During the summer, on a routine ultrasound check-up, I was told that something didn't look right. Not just something - several somethings. While most pregnant ladies get 3 ultrasounds before delivery, I did about 10. 

During the summer, there were no answers, only concerns. And come September I went right back to work. New school. New community. Same stresses. Only this time I got to add the waiting, the wondering, the follow-ups, and the "we just want you to be prepared" speeches. By October, reading for pleasure was no really a thing. Very few things were pleasurable. So I ducked out. The other Curious members knew that I hadn't finished the book, and it wasn't the first time so who cares? Even if I didn't even start the book, I could wear the cone of shame, right? I signed on, met with the girls and told them "I'm out." They went live. I watched live. I felt a little more broken inside. I was already broken. 

By November, on a routine check-up, my doctor told me that I had to be done. I was spending every last shred of myself just trying to fulfill my promise of making it to report cards that the stress of everything was wearing me and the baby down too much. I was just supposed to be gone for an hour in the morning. I had my sub-plan set up to get by until noon. By morning recess I was back at work, handing in my notice of critical illness. I have never felt so defeated. I cried so hard. I was so ashamed of myself.

Why Curious Endeavourances didn't go on without me, well, that was a decision made by the other members. I had a lot of recovery to make up for in other areas. Despite my guilt. I had to admit that I really did need that break - that break down. 

Once I already considered myself to have failed (my biggest fear in everything), I had to take the help that was forced upon me. I needed it. Finally I was accepting it. I agreed to take medications that would actually allow me to eat and sleep again. It really does make a huge difference when drinking water hurt too much to handle. 

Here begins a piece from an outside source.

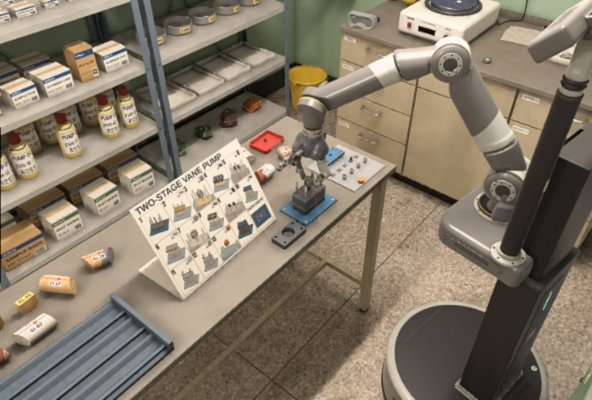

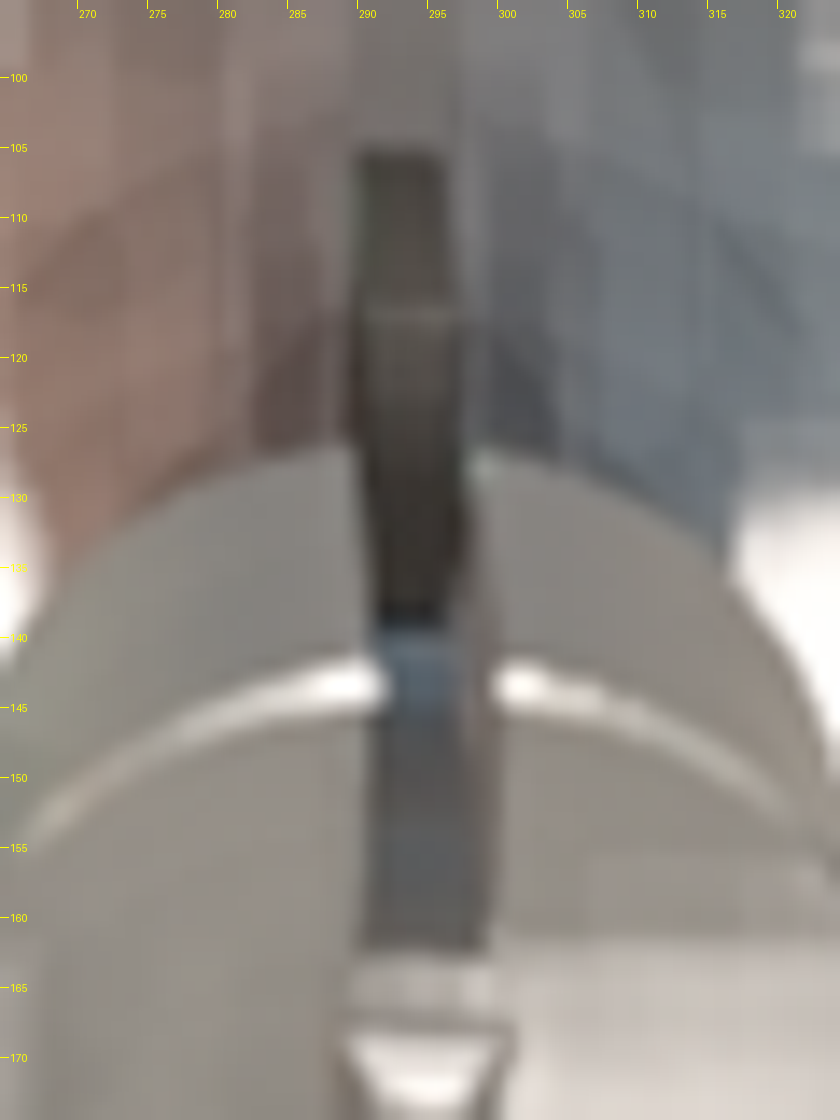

I wasn't trying to be a superwoman. I knew that pregnancy was supposed to be uncomfortable, and honestly, I used to endure worse pains so I was using that as a standard of measurement. But not eating well and hardly sleeping on top of stressing about everything, you can imagine what I felt. 

If you followed my Goodreads updates, then you know that somewhere in all of this is a happy ending. Maybe just not as happy as you'd like to think.

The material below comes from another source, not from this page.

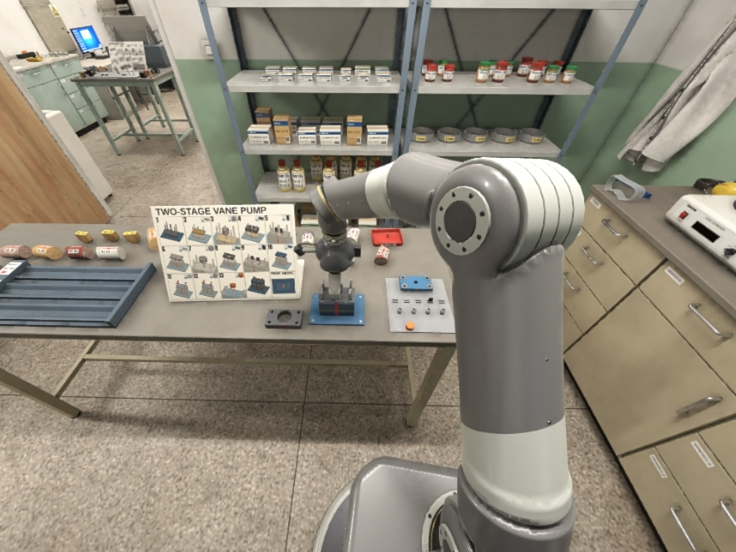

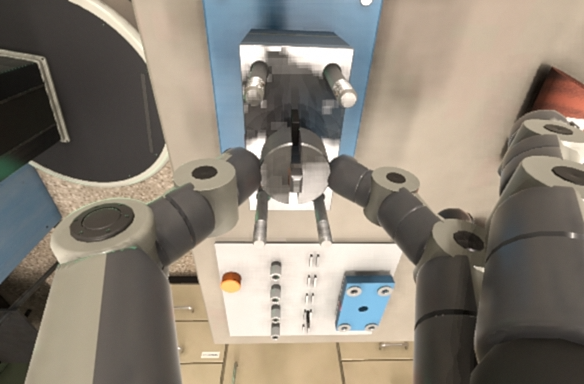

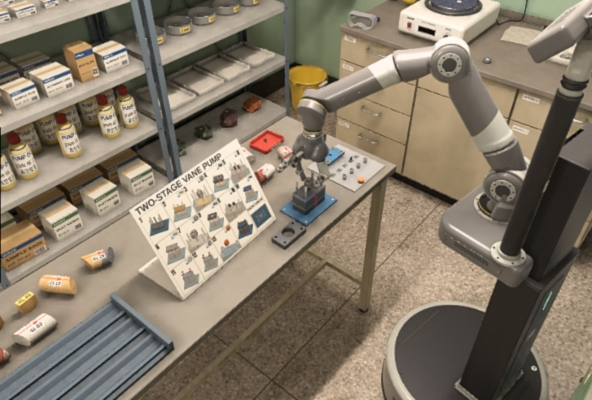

I had my baby. I was prepared for the intensive care and potential surgery that my little one would need. Nonetheless, it wasn't easy enduring all that I had only to have the baby wheeled out right away. He would be 13 hours old before I was able to hold him for the first time. 

We found out that the things we were preparing for, weren't the things that our little one was suffering with. No one knew exactly what, and to this day there are only theories as to why. Just a few more days, they told us. Christmas came and went, then New Years. We waited for a room to open up at the Children's Hospital, and then we continued to wait. My husband and I lived in the hospital with our baby for two and a half months. 

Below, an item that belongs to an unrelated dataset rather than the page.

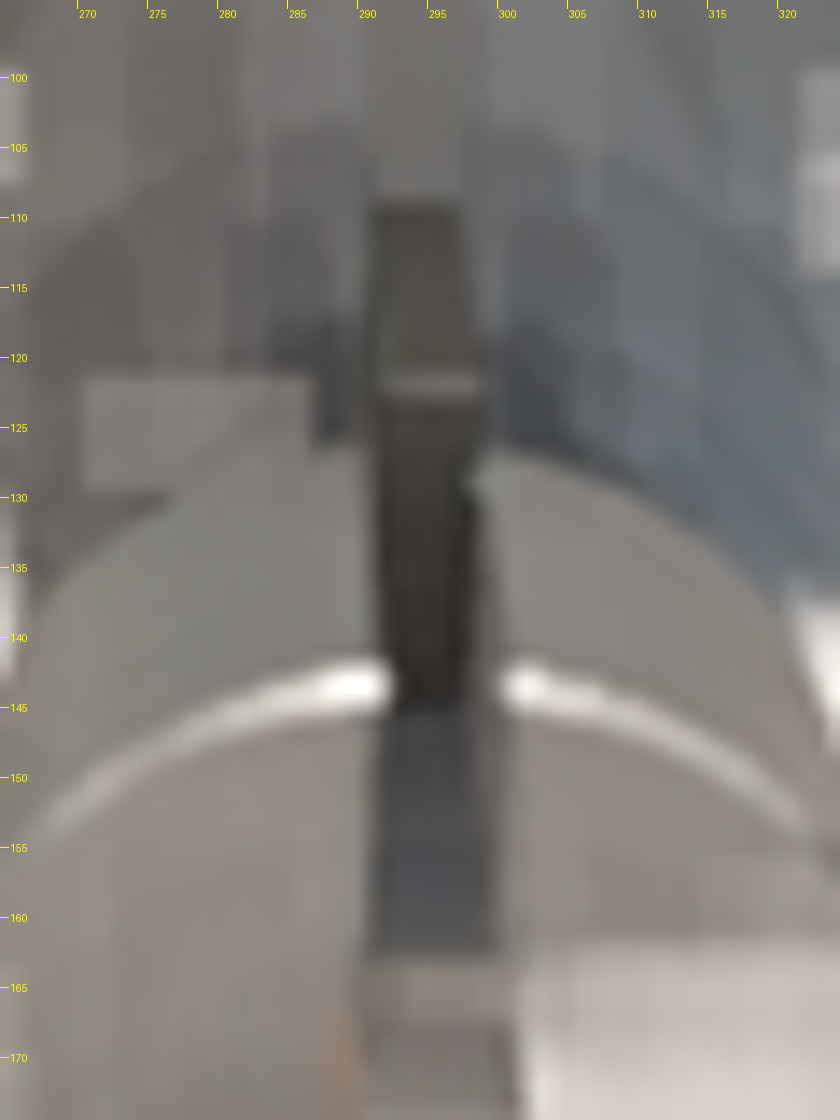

We're all home now. It's been a whole week. The little one still isn't 100%, but we've made more progress than the doctors even expected. Why we aren't wheeling an oxygen tank around with him is a mystery. I was told that most children with respiratory issues grow out of their oxygen tank by two years old. That's what I was expecting. He's our little anomaly.

So why am I going into all of this here and now? So that it can be behind me. Family and friends have been following this journey for a long time now and it's not over yet. I'd just rather be honest about why this lost time happened, and now that I've said it, I'd prefer not to have to address it publicly again, at least not on this medium. 

It will still be slow coming, but the site and blog will be back to writing-related things. I'm not gone, just finding new ways to navigate through life. I think I'm doing okay.